I quit drinking when I learned about baby – but damage was done

Today marks foetal alcohol spectrum disorder's 20th global awareness day.

Hellen Fernie wants more support for mums. <strong>STV</strong>
Hellen Fernie wants more support for mums. STV

Hellen Fernie stopped drinking as soon as she learned she was pregnant – but at 21 weeks the damage was already done.

Her 14-year-old son, born despite Hellen being told she couldn’t have children, was diagnosed with foetal alcohol spectrum disorder (FASD) last year.

It can cause hyperactivity, learning difficulties and growth problems and occurs when alcohol in the mother’s blood passes to her baby through the placenta.

Today marks the syndrome’s 20th global awareness day and Hellen is determined to stamp out the stigma faced by birth mothers of children with FASD.


Hellen told STV News: “I was in a bad place, I was drinking… I found out I was pregnant at 21 weeks. I stopped drinking as soon as I found out, but obviously the damage was done.

“A lot of FASD kids lash out with the frustration because of the way their brain works, it’s not like our brain, it’s like spaghetti junction. They can get psychosis behaviours, I was at the stage that I was getting assaulted on a regular basis.

“I want the birth mums to come out of the shadows, for the best interest of their children, to give them what they need.

“Don’t be ashamed – you’re human, you made a mistake, we’re all human. But it’s what you learn from that mistake, it’s how you change it.”

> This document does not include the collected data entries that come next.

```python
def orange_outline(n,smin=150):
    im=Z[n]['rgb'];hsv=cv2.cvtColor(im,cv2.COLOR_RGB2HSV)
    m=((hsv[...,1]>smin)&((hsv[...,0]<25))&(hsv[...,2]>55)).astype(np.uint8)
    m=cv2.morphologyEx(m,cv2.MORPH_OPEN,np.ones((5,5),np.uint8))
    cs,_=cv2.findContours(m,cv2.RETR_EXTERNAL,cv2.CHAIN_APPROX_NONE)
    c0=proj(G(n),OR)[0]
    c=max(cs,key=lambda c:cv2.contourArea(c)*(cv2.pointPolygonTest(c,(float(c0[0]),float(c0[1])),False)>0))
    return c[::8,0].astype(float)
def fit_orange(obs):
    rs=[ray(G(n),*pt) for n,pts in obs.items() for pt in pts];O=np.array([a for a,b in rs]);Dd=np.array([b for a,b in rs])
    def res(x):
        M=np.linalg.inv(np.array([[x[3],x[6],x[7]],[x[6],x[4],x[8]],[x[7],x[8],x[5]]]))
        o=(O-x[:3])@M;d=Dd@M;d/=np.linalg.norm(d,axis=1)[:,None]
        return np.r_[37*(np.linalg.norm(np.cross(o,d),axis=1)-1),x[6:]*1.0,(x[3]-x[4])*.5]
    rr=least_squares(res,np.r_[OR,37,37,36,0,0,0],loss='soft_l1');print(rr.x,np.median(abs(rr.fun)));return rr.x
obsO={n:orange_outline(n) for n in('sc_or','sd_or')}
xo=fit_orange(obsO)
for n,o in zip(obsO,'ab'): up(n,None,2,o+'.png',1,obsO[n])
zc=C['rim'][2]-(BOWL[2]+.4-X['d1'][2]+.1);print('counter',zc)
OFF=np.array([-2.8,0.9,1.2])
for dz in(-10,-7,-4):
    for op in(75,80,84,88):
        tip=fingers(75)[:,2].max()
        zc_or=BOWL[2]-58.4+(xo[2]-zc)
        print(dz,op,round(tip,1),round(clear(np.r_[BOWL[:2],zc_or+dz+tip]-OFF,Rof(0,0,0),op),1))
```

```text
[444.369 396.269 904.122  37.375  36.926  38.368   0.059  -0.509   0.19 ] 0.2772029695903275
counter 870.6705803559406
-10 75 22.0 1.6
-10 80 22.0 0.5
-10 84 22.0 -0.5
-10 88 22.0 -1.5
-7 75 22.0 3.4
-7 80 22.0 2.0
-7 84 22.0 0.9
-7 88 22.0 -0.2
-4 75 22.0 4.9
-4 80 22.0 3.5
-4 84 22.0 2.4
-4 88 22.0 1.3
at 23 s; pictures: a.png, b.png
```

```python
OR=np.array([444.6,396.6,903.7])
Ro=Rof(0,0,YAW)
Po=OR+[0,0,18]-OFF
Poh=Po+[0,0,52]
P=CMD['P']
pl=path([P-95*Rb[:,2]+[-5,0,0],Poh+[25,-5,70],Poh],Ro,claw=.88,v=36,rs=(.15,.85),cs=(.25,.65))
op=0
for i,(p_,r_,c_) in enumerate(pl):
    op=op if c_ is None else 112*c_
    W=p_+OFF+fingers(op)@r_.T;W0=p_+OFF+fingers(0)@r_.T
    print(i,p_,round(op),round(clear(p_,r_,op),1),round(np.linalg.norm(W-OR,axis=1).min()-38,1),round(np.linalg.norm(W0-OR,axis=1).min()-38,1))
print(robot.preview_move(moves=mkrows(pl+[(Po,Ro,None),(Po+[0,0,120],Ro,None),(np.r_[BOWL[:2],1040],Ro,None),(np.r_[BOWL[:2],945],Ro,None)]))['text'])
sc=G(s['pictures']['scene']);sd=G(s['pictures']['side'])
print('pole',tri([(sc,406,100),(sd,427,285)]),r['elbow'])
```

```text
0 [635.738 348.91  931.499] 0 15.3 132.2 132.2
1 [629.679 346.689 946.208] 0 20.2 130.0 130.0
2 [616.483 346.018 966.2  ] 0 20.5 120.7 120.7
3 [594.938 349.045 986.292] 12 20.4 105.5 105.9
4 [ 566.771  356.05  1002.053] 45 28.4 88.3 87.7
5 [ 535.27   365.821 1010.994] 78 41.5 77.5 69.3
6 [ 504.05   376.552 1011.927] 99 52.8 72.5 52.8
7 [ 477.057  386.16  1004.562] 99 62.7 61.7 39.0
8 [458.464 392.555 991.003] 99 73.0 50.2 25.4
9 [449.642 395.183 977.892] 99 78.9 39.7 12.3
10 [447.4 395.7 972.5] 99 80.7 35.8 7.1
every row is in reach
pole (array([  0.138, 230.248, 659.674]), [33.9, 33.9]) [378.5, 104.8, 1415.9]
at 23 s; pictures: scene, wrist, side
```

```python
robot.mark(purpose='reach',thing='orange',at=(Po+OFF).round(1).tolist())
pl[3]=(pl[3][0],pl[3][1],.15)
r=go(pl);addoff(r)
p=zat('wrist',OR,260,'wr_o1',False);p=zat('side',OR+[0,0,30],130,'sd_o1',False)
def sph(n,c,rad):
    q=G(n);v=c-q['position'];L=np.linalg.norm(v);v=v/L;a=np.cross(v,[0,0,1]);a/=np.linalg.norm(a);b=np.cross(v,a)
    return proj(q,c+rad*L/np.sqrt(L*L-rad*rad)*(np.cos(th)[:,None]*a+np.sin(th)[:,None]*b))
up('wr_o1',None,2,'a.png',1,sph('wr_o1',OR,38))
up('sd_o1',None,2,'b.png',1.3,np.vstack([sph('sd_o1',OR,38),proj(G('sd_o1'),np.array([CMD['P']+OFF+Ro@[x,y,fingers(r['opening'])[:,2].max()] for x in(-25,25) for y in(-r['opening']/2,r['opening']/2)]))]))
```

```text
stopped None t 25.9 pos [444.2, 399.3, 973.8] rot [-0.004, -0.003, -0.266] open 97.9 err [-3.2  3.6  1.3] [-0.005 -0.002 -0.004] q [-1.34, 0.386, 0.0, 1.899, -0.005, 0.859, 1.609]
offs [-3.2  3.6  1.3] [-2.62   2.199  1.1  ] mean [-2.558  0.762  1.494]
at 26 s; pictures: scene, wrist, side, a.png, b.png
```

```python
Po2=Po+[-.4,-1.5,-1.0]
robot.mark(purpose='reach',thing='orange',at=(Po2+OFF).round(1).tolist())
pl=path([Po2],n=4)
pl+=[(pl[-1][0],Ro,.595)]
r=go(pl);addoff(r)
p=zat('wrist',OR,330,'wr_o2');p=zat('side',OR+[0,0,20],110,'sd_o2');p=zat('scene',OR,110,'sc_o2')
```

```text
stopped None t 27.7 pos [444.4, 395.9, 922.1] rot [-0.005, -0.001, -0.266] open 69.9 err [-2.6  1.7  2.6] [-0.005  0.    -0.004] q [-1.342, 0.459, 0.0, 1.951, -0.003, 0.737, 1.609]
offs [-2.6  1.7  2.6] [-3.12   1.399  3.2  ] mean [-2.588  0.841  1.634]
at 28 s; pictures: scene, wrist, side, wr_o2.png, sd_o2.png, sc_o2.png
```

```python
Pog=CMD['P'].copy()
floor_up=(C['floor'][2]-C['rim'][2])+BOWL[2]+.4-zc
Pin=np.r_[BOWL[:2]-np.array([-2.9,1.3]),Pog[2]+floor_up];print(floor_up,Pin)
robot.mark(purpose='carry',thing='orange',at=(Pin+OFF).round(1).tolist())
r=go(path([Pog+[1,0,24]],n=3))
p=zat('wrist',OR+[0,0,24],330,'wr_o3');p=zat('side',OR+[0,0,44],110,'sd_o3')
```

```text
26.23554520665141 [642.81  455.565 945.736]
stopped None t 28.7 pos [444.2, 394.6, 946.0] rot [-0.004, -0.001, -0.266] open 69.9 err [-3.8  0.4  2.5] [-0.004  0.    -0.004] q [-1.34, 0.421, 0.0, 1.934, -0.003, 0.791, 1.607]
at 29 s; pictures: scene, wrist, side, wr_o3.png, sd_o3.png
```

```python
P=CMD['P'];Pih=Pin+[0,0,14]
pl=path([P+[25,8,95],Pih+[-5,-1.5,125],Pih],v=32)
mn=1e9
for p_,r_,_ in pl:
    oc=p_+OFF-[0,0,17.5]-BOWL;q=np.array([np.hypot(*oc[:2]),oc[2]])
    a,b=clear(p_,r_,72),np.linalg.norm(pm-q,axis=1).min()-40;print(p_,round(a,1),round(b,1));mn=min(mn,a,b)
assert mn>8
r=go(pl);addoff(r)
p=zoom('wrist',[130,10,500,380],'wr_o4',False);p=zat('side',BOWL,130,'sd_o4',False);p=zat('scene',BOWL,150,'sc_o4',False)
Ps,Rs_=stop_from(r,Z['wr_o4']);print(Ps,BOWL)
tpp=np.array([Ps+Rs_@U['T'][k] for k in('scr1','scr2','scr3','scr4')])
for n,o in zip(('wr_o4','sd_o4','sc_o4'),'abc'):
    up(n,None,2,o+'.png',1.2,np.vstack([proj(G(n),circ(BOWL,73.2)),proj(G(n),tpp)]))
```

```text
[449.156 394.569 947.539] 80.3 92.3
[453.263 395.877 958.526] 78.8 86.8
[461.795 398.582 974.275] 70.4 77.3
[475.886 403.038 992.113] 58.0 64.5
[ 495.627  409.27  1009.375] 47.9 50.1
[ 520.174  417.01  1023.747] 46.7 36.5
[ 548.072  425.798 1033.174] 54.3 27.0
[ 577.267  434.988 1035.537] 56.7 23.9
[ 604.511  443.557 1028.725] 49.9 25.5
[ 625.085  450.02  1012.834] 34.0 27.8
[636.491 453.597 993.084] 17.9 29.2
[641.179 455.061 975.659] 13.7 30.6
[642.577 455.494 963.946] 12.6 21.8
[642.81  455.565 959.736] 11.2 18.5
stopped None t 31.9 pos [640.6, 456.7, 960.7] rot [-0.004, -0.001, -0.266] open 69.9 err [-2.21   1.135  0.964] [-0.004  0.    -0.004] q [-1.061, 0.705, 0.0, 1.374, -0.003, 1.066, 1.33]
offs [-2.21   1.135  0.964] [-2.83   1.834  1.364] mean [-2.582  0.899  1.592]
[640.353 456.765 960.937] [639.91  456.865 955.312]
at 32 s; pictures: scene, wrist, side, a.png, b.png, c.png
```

Ailsa Clarke adopted her six-year-old son when he was a baby. He has just started school and is doing well.

But she worries about what the future holds for her son and others living with FASD.

Ailsa, who has taken a career break from teaching to focus on her son, said: “It’s a combination of anger, worry, in fact extreme anxiety, because the more you read about it, the more you realise that if you don’t get early diagnosis, the secondary disabilities are crippling and potentially life-ending.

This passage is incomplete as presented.